Nicola Bedin, amministratore delegato dell’IRCCS Ospedale San Raffaele: “Questo risultato, che dimostra l’eccellenza della ricerca italiana, è frutto dell’efficace collaborazione tra IRCCS Ospedale San Raffaele, Fondazione Telethon e GSK la cui sinergia ha consentito di sviluppare i primi risultati ottenuti dai ricercatori in laboratorio circa 20 anni fa, portarli al letto del paziente e arrivare a una cura salvavita per i bambini affetti da ADA-SCID. Il nostro obiettivo ora è di continuare a lavorare perché questa alleanza porti a sviluppare e rendere disponibili nuove cure a beneficio dei pazienti con malattie rare”.

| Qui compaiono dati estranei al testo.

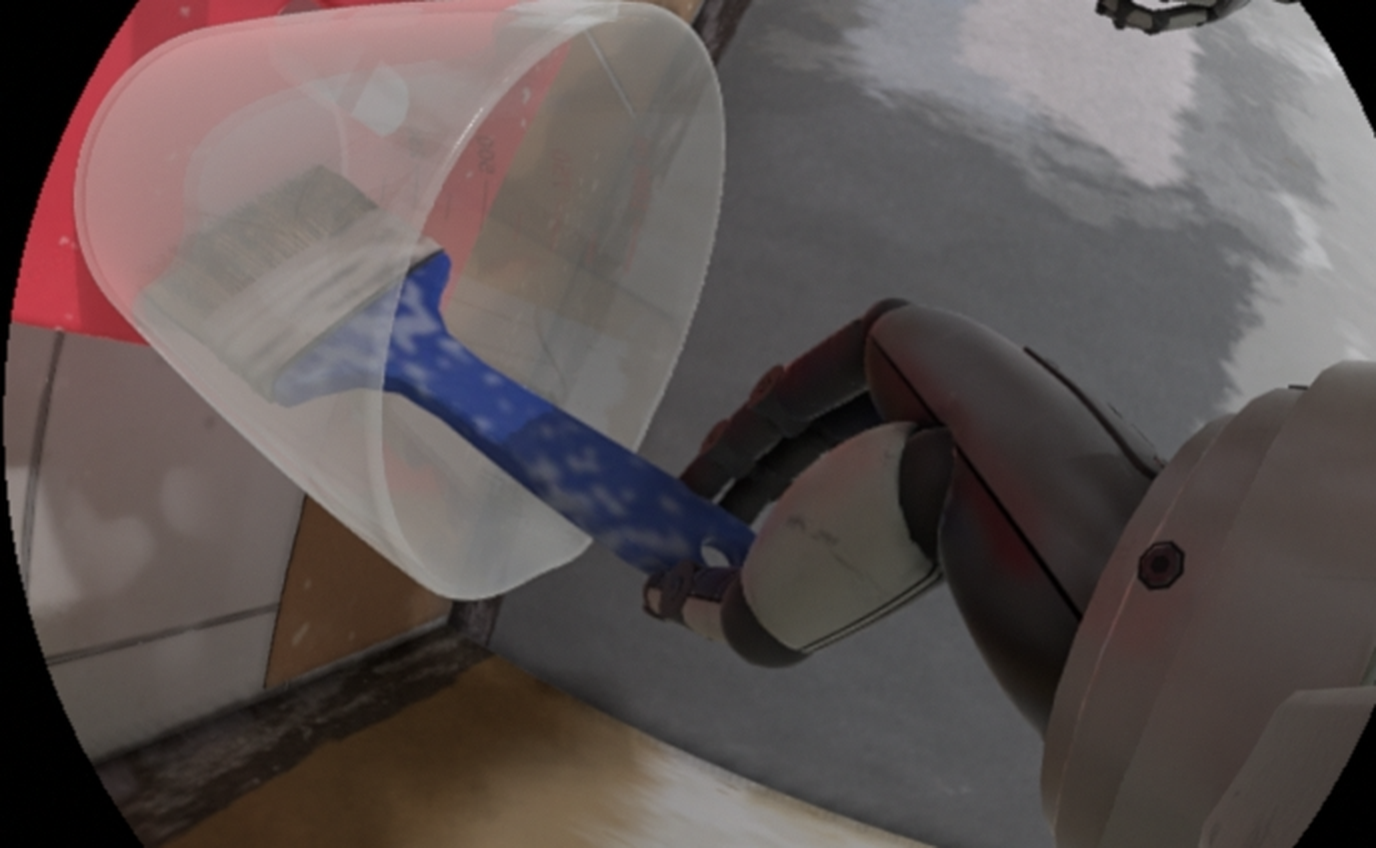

“Fin dall’inizio – spiega Lucia Monaco, direttore scientifico della fondazione – la terapia genica ha rappresentato un campo di particolare interesse per Telethon confermato dalla fondazione dell’Istituto San Raffaele Telethon nel 1995 con l’obiettivo di finanziare ottima ricerca di base e creare le condizioni perché quella ricerca potesse trasformarsi in terapia. Di fronte agli eccellenti risultati la Fondazione Telethon ha capito che per rispondere alla propria missione non poteva fermarsi allo stadio di terapia sperimentale, ma trovare un partner che consentisse di percorrere le ultime fasi, ovvero lo sviluppo. Da qui l’alleanza con GSK che oggi si concretizza con Strimvelis. Ed è una grande soddisfazione avere chiuso per la prima volta il cerchio nel rispetto della promessa che la mission stessa di Telethon contiene: arrivare alla cura della malattie genetiche rare”.

 

Daniele Finocchiaro , presidente e amministratore delegato di GSK Italia che nel 2004, ha voluto iniziare la partnership con la Fondazione Telethon dichiara: “Dietro un grande traguardo come quello di oggi c’è sempre una storia di persone che hanno una particolare visione del futuro e che si pongono degli obiettivi apparentemente irraggiungibili. Quando abbiamo incontrato Telethon per la prima volta abbiamo trovato proprio questo tipo di persone e condiviso la loro visione di un futuro dove le malattie genetiche potevano essere curate. Questo approccio nel ricercare, scoprire e sviluppare insieme, ha permesso nel 2010 di realizzare un’alleanza a tre per combattere 7 malattie genetiche rare. Dopo 6 anni e 135 milioni di euro la prima risposta si chiama Strimvelis, la cura per l’ADA-SCID. Ma non è finita perché altre 6 malattie aspettano risposte e per due di loro siamo in fase avanzata di sperimentazione e sviluppo. Sono 120 i milioni di euro stanziati per i prossimi 4 anni, sperando che i progressi che faremo insieme possano essere altrettanto rapidi. Oggi siamo di fronte ad una nuova storia di successo, un’eccellenza che parla italiano e che vedrà il nostro Paese accogliere i bambini di tutto il mondo, ma che può diventare ancora più importante se sapremo tutti investirci con convinzione”.